El halcón peregrino, cuando comienza la época de cría, aparece por la zona en busca de las palomas de la catedral o de las iglesias cercanas.
En mi día 1 lo he podido ver sobrevolando la zona, esperando una oportunidad. Lo he visto en varias ocasiones cazar sólo o con la pareja. Cuando lo hace en pareja es impresionante ver la estrategia que son capaces de desarrolla, cooperan en busca de un fin común.
Uno de ellos vuela muy bajo sobre los tejados; lo hace de tal manera que las palomas posadas en la iglesia o en la catedral no lo ven venir hasta que está casi encima, momento en el que se asustan y levantan el vuelo. Ahí es cuando la pareja entra en acción, un misil caído del cielo se lanza sobre el grupo de palomas asustadas que vuelan sin orden ni concierto, momento en el que una de ellas se separa o es más lenta, paloma que va a ser objetivo del halcón caído del cielo. Impresionante.
Un macho de mirlo canta altivo mientras un milano negro sobrevuela a dos milanos reales que tienen una escaramuza con constantes caídas, picados y agarradas en el aire; el territorio o la pareja serán las causas de las disputas.
Las grajillas se posan en la cúpula de la catedral mientras varios pardillos se mueven por los tejados y un carbonero común se desgañita en una rama cual cantante lírico que quiera impresionar a su dama.

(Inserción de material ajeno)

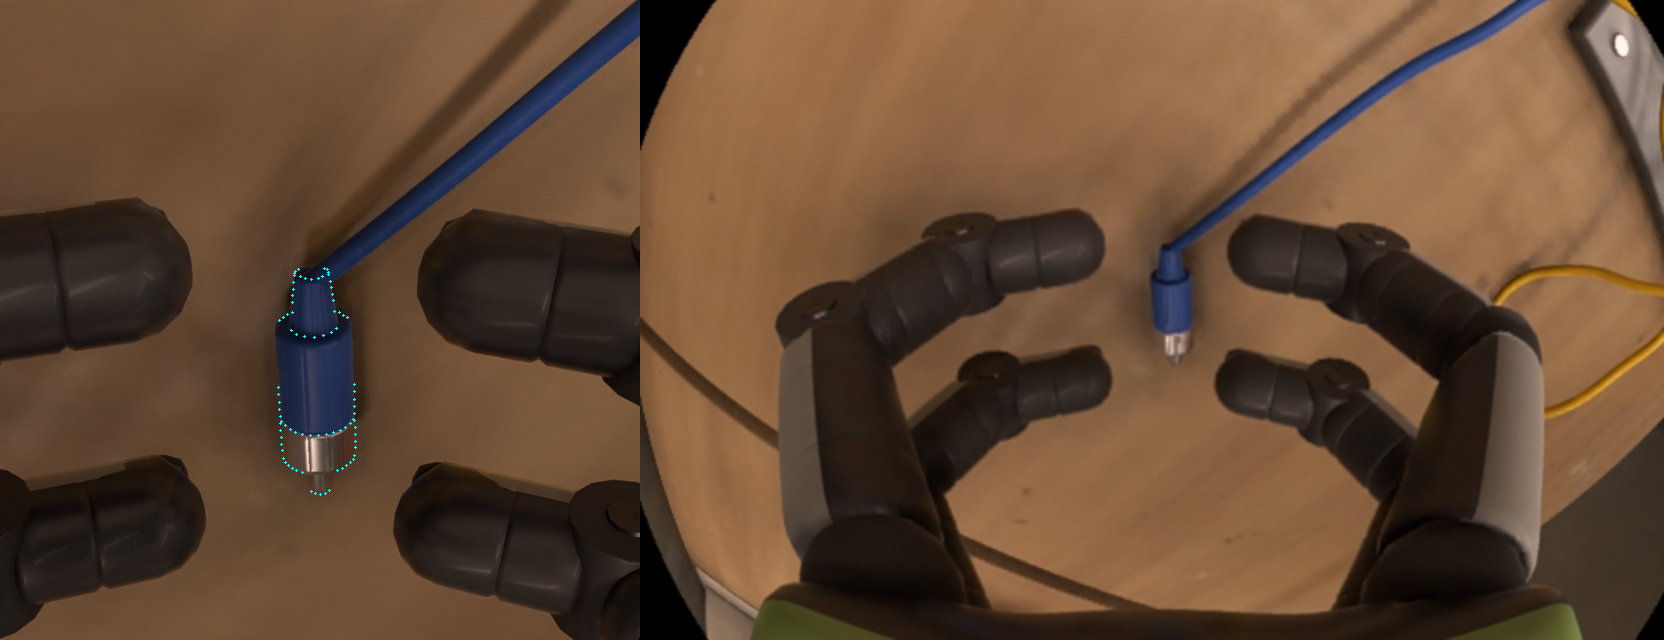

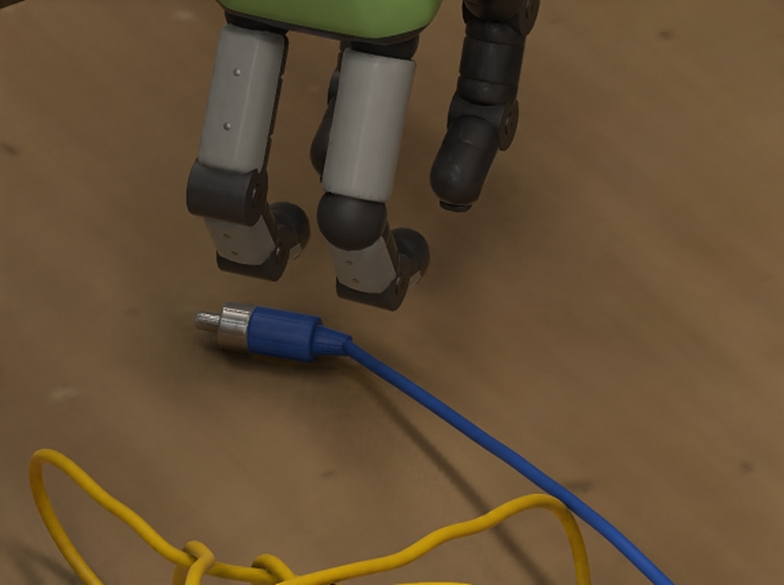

Junto a ellos vuelan las primeras golondrinas y aviones comunes que acaban de llegar de sus cuarteles de invierno para comenzar su temporada de cría.
Una garza real va en dirección a la colonia de cría que tienen en el río Duero mientras varias torcaces vuelan hacia un tejado en el que, sobre una chimenea o en una antena varias tórtolas turcas se acicalan o se exhiben.
Tórtola turca que llegó proveniente de Asia Menor a España en 1960 a Asturias, el primer nido se localizó en 1974 en Santander y desde 1980 se distribuyó por toda la península y Baleares para llegar a Canarias en 1990.
Anochece desde mi ventana. Es el tiempo de los cárabos que se oyen con su canto lastimero muchas noches. Cárabos urbanos que viven en un convento cercano o en el parque del castillo.
Esta ventana va a ser una importante mirada a la naturaleza, a la existencia durante los próximos días, semanas…
Ánimo a todos, cuidarse y mucha paciencia.

lunes, 9 de marzo de 2020

40 años sin Félix.

Ahí está. Majestuoso. Odiado. Admirado. Emblemático. Vilipendiado. Sublime. Es el lobo ibérico, un animal mítico, un animal que estuvo a punto de desaparecer, una animal al que tanto amaba un hombre que cambió mi vida y la de muchos niños que como yo, miraba la televisión los viernes por la noche esperando que surgiera la música, aquella música (que hoy tengo en mi móvil) que te ponía los pelos de punta…comenzaba, comenzaba un mundo, comenzaba una ventana hacia un lugar bello, enigmático, duro, hermoso, cruel, maravilloso…la naturaleza.
El próximo sábado (14 de marzo) se cumplirán 40 años de la muerte de Félix Rodríguez de la Fuente (también cumpliría 92 ya que nació y murió el mismo día) y de dos de sus colaboradores más cercanos: Teodoro Roa y Alberto Mariano.
Aniversario del hombre que cambió la manera de pensar, la manera de actuar y, sobre todo, la manera de sentir la naturaleza.
Félix decía que los que mejor le entendían eran los niños y que razón tenía. Esos niños crecimos y seguimos admirándolo, marcó nuestras vidas, marcó nuestra manera de ver la naturaleza, nuestra manera de pensar.
Los capítulos de "El Hombre y la Tierra" marcaron a una generación de niños que mirábamos fascinados, intrigados, extasiados la naturaleza más cercana, la que nos rodeaba. Muchos de esos niños que mirábamos fascinados la televisión dedicaron su vida a la naturaleza, ya fuera de forma profesional o como una maravillosa afición. Si algo consiguió Félix Rodríguez de la Fuente fue que conociéramos, valoráramos, apreciáramos y respetáramos la naturaleza más cercana, la que está en nuestros campos, en nuestras tierras. Gracias.